The Park Hyatt Maldives: Three days in paradise

I did nothing. I did absolutely nothing, and it was everything that I thought it could be.” – Peter Gibbons, Office Space.

Amy and I spent three relaxing nights at the Park Hyatt Maldives Hadahaa this past March. The nightly rate at the hotel can exceed $1,000 – before accounting for food, drink and transportation costs. To afford what would otherwise be a prohibitively expensive vacation, we used our two free nights from the Hyatt credit card and redeemed a third night using points.

To get to the Maldives we flew non-stop from Singapore to Malé International Airport, a flight that is about 4.5 hours long. We stayed overnight at a small hotel on the same island as the airport and then took a small turbo-prop flight to Kooddoo Domestic Airport in the morning.

Our morning flight on Maldivian Airlines was booked by the hotel and stopped at another island on the way down. We were fortunate to fly during the day so we could marvel at the endless string of coral islands and turquoise blue waters outside the window.

View from the plane

After landing at the Kooddoo airport – really just a runway with a small building attached – we were met by representatives from the hotel. From there we took a short van ride to a waiting speed boat. The boat to the Hyatt property took another 30 minutes.

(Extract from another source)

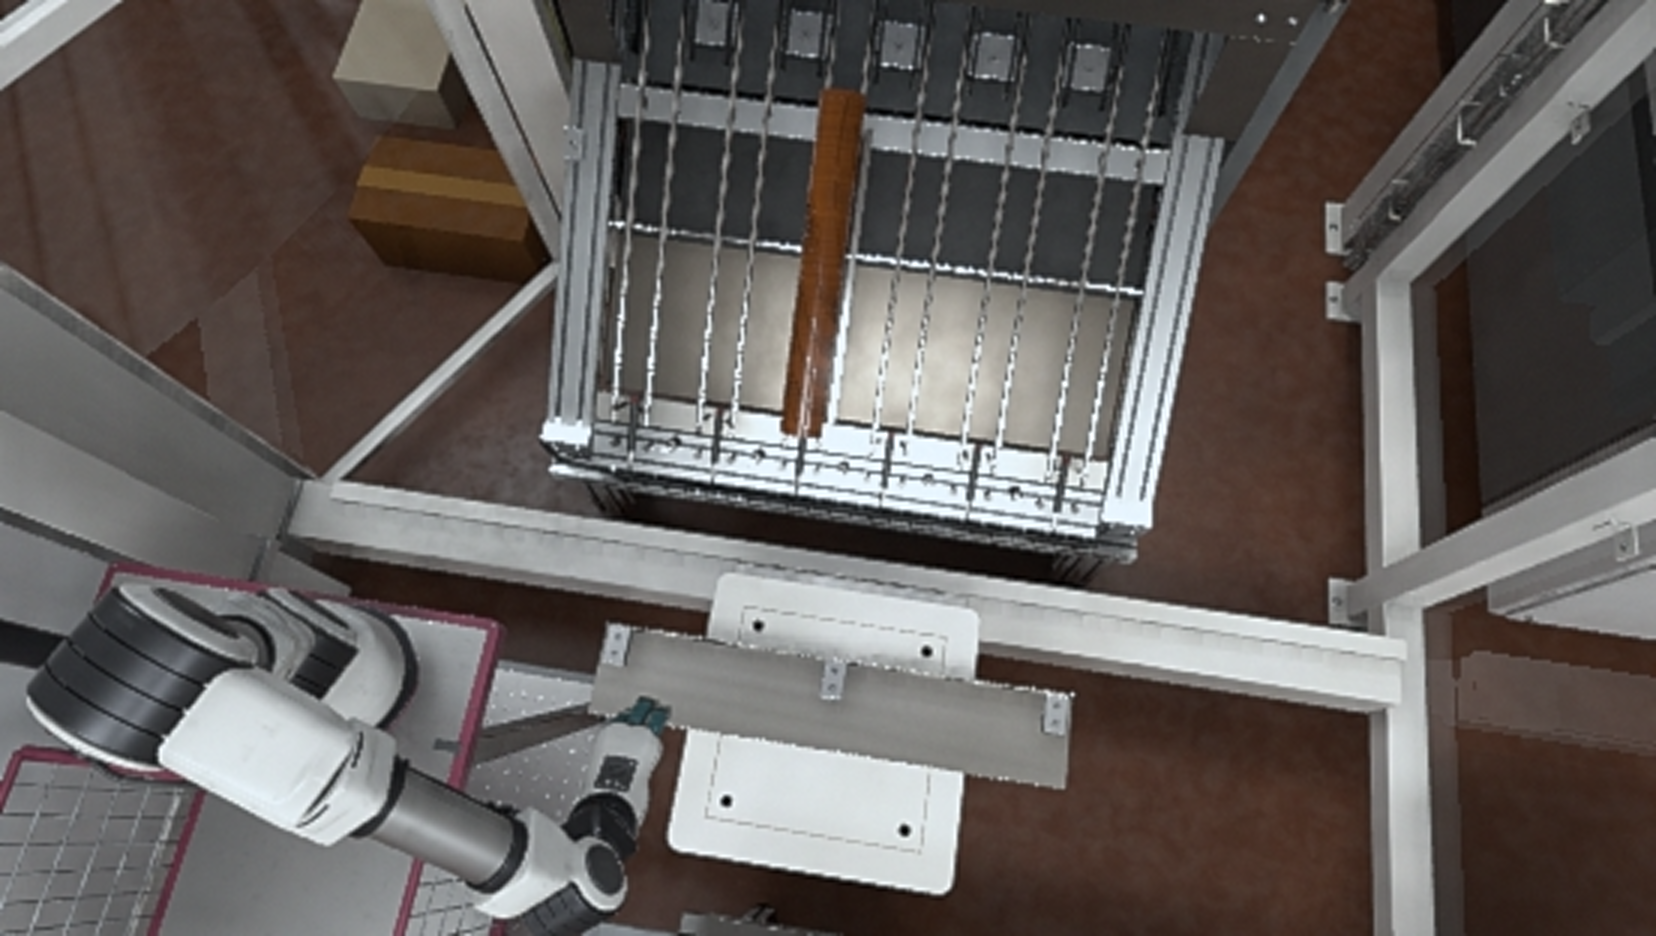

View as we arrived at the Park Hyatt

Entrance to the Park Hyatt Maldives
Needless to say, the Park Hyatt is not an easy place to get to, especially if you’re coming from the US. I took a photo of our location on google maps when we reached the hotel and it looked like this:

In the middle of the middle of nowhere
The Hyatt property is gorgeous. The whole island only takes a few minutes to walk around and features just 50 guest villas.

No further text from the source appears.